Les approches logiques et sémantiques de la notion de contexte

Dans une tout autre perspective, les approches logiques de la langue ont été confrontées à la question du contexte, à propos de la définition de la notion d'« identité ». C'est le logicien allemand Gottlob Frege qui, à la fin du xixe siècle, a montré l'inadéquation de la définition classique de l'identité dans certains types de contextes. Selon la définition logique de l'identité, lorsque deux objets sont identiques, tout ce qui est vrai de l'un l'est également de l'autre : « Napoléon » étant à la fois « le vainqueur d'Austerlitz » et « le vaincu de Waterloo », il devrait être possible de substituer l'une de ces deux descriptions définies à l'autre sans modifier la valeur de vérité de la proposition résultante.
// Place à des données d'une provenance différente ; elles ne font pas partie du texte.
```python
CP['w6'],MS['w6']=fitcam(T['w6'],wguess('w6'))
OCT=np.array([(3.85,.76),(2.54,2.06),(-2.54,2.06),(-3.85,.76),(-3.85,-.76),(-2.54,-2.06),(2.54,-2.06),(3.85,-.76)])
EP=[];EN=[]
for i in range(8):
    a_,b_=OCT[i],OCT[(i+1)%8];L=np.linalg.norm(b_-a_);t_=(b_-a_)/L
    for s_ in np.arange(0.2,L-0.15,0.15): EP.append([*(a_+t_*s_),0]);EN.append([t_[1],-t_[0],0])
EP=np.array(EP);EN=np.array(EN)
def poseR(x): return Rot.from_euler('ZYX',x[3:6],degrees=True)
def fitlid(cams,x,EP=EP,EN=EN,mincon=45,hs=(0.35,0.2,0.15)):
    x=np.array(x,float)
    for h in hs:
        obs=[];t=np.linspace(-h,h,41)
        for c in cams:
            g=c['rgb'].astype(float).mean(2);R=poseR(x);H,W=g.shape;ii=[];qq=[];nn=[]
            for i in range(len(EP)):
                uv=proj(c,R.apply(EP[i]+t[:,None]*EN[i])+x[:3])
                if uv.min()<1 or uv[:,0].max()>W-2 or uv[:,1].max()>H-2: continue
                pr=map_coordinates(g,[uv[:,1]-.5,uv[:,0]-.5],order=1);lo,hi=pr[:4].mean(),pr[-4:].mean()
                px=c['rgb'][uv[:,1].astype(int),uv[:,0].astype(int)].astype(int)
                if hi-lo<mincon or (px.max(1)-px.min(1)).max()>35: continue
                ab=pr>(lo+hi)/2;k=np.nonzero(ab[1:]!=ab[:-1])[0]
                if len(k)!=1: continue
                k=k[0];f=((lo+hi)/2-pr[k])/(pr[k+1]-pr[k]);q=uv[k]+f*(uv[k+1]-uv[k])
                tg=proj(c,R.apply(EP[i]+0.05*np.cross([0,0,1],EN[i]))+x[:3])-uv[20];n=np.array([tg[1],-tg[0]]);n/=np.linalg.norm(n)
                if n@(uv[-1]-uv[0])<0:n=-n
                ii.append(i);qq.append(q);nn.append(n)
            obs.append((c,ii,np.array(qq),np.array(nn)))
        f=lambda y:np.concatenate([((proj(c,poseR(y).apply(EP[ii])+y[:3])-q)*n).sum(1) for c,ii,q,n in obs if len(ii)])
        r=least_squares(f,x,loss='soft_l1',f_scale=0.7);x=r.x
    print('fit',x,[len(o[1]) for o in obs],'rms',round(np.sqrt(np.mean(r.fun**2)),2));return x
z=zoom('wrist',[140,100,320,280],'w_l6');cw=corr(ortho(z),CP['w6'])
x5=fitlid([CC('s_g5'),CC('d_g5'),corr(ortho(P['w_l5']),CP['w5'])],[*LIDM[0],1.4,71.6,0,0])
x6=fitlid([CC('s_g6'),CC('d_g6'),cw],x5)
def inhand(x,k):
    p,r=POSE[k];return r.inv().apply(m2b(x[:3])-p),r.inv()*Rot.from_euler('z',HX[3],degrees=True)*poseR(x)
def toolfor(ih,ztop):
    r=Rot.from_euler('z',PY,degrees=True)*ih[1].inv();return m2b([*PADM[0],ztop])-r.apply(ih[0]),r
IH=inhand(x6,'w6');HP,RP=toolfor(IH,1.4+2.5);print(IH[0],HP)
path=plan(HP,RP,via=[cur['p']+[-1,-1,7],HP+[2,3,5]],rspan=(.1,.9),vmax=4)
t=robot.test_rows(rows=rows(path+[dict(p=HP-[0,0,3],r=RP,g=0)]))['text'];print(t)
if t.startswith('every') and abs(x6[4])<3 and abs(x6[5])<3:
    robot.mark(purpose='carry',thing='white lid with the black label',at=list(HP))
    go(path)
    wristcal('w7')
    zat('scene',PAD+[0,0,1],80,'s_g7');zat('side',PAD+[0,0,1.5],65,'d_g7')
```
Tel n'est toujours pas le cas, puisque par exemple si la proposition « Pierre sait que Napoléon est le vainqueur d'Austerlitz » est vraie, il peut se trouver en revanche que la proposition « Pierre sait que Napoléon est le vaincu de Waterloo » soit fausse : tout dépend ici des connaissances historiques de Pierre. Pour résoudre ce paradoxe, Frege distingue le référent d'une expression (l'entité qu'elle désigne) et son sens : « Napoléon », « le vainqueur d'Austerlitz » et « le vaincu de Waterloo » ont le même référent mais des sens différents. Or c'est précisément le sens qui est en jeu dans certains types de contextes, dits « contextes opaques », tels, par exemple, les verbes d'attitude propositionnelle comme savoir, dire, penser, etc. La substitution de deux termes de référent identique, mais de sens différent, peut alors donc conduire à modifier la valeur de vérité de la proposition. Cette problématique logique a été reprise par la suite dans maintes études logico-sémantiques.

Dans les travaux récents de sémantique linguistique, la notion de « contexte » joue un rôle central. Sa prise en compte permet notamment de prédire le sens d'un terme polysémique, ou de différencier les sens, proches mais non totalement identiques, de termes « quasi synonymes ». Ainsi, on parlera d'une « mort héroïque », de « la mort du loup », de « la mort du petit commerce », mais d'un « certificat de décès » ou d'un magasin « fermé pour cause de décès » ; de tels contextes permettent de voir que « mort » désigne la cessation de la vie (d'un humain ou d'un animal) et les circonstances de cette fin, ou par extension la fin d'une activité, alors que « décès » renvoie au seul terme de la vie humaine, considéré sous l'angle officiel et institutionnel.

Nombreux sont les travaux de sémantique et de pragmatique linguistique consacrés au rôle du contexte dans la construction du sens en discours : dans cette perspective, le sens est appréhendé comme le résultat de l'interaction dynamique de l'ensemble des unités linguistiques co-présentes dans les énoncés.